NATS JWT authentication is organized around three levels: operators, accounts, and users. An operator is the root of trust and signs account keys. An account is an isolated security boundary — subjects, streams, and consumers in one account are invisible to another. A user belongs to a single account and can only access resources permitted by that account’s configuration.
Each agent is placed in a specific account, selected with the
--account flag or the account
configuration option at build time. This means all agents built
under the same account share a security boundary, while agents in
different accounts are fully isolated from one another.
When an agent is built, Foojank generates a new user nkey and
signs a JWT for it using the account key. The resulting JWT
restricts the user to the agent’s own subject namespace
(FJ.AGENT.<AgentID>.>), so the agent can only
publish and subscribe to subjects scoped to its own ID. The JWT and
the user nkey seed are embedded into the agent at build time and
passed as environment variables (FJ_USER_JWT and
FJ_USER_KEY) during the build process. At runtime, the
agent presents these credentials when connecting to the NATS
server.
Build System
Agents are compiled using Foojank’s CLI:
$ foojank build --source-dir ./agent-templateThe CLI invokes a devbox script called "build".

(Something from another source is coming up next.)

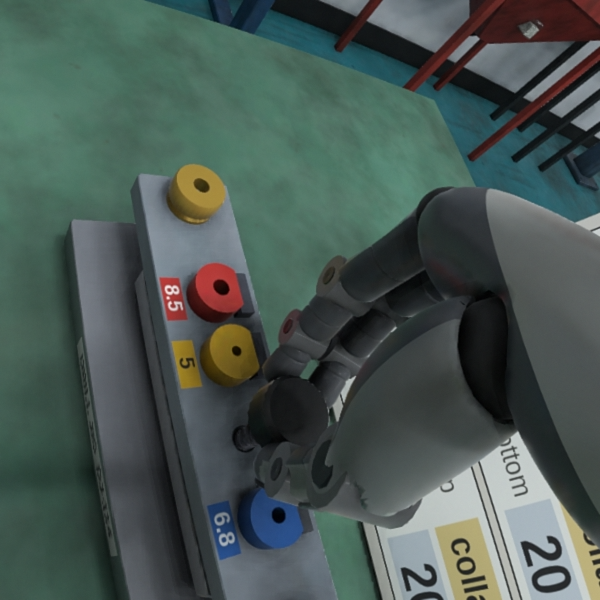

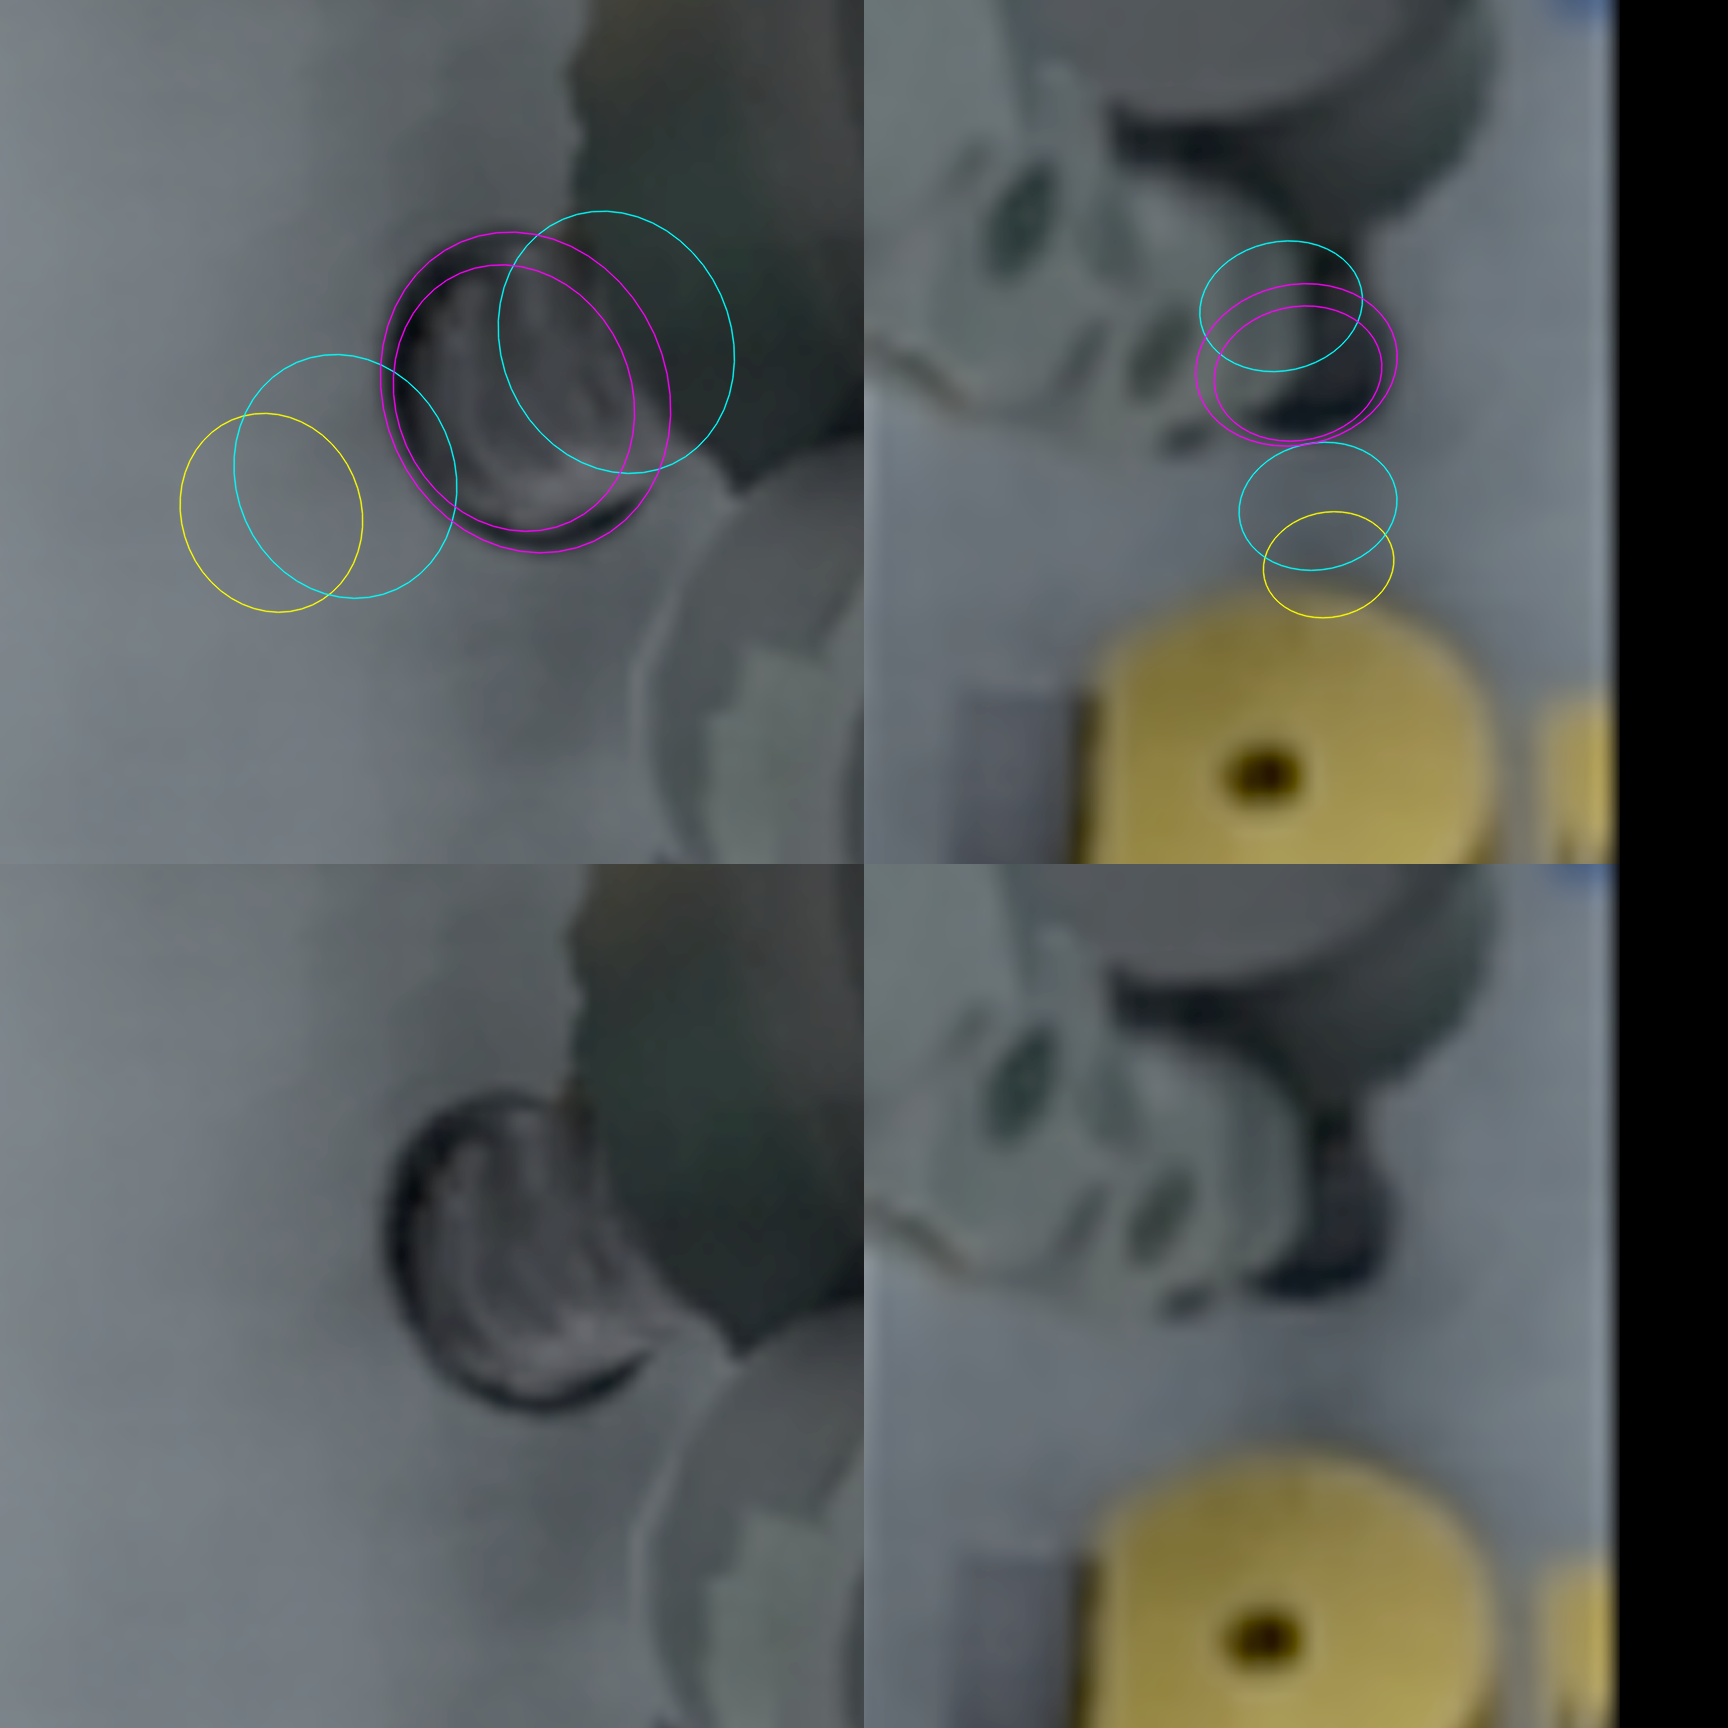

Agent configuration is passed to the script as environment
variables:
| Variable | Description |
|---|---|
OS |
Target operating system |
ARCH |
Target architecture |
TARGET |
Target filename |
FEATURES |
Additional compiler flags |
FJ_AGENT_ID |
Agent ID (public user nkey) |
FJ_SERVER_URL |
C2 server URL |
FJ_SERVER_CERTIFICATE |
Path to server TLS certificate file |
FJ_USER_JWT |
NATS user JWT |
FJ_USER_KEY |
NATS user nkey seed |
FJ_STREAM |
JetStream stream name assigned to the agent |
FJ_CONSUMER |
NATS durable consumer name |
FJ_INBOX_PREFIX |
NATS inbox prefix assigned to the agent |
FJ_OBJECT_STORE |
NATS ObjectStore name assigned to the agent |
Build Profiles
Build profiles allow custom configuration to be passed to the
agent at build time. A profile is selected with the
--profile flag:
$ foojank build --source-dir ./agent-template --profile vessel-linux-amd64Profiles are defined in a profiles.json file in the
agent template directory, from where they can be imported by
operators. Each key is a profile name, and its value is an object
with an environment map. Every entry in
environment has a value (required) and an
optional description. The environment variables defined
by the profile are passed to the devbox build script in
addition to the standard variables listed above. Profile
variables can be used to override OS and
ARCH.
Example profiles.json:
{
"vessel-linux-amd64": {
"environment": {
"OS": {
"value": "linux"
},
"ARCH": {
"value": "amd64"
},
"VESSEL_AWAIT_MESSAGES_DURATION": {
"value": "15s",
"description": "Duration to wait for messages before disconnecting from the server."
},
"VESSEL_IDLE_DURATION": {
"value": "45s",
"description": "Duration to wait before reconnecting to the server."
},
"VESSEL_IDLE_JITTER": {
"value": "12s",
"description": "Jitter to add to the idle duration."
}
}
}
}In this example, the profile sets the target to Linux/amd64 and
passes three agent-specific timing variables. The
tasks.py build function receives these as additional
environment variables.
Development Environment Setup
- The agent template is cloned from the repository:
$ git clone https://github.com/foohq/agent-templateThe language toolchain is installed using devbox — specific
devbox addcommands are provided in each language section below.Code dependencies are installed using each language’s native package manager — specific commands are provided in each language section.